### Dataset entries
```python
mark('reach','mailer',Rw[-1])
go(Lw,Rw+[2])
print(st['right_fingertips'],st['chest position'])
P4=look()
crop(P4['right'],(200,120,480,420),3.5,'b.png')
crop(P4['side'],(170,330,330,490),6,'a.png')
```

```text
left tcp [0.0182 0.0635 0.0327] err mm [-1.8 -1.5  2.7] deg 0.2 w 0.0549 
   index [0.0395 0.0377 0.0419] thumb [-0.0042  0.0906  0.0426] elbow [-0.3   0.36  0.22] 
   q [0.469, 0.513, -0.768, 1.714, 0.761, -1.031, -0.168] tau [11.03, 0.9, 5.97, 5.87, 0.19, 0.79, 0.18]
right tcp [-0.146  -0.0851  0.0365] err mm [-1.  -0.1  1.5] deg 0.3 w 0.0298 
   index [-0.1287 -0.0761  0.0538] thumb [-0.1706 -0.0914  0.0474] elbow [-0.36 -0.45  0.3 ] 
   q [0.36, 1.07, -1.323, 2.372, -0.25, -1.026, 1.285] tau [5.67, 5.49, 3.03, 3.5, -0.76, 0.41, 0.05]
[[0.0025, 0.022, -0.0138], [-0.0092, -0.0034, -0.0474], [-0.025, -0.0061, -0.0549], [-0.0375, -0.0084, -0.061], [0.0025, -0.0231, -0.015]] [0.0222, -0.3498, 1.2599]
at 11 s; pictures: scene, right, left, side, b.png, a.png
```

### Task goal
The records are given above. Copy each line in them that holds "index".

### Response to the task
   index [0.0395 0.0377 0.0419] thumb [-0.0042  0.0906  0.0426] elbow [-0.3   0.36  0.22] 
   index [-0.1287 -0.0761  0.0538] thumb [-0.1706 -0.0914  0.0474] elbow [-0.36 -0.45  0.3 ] 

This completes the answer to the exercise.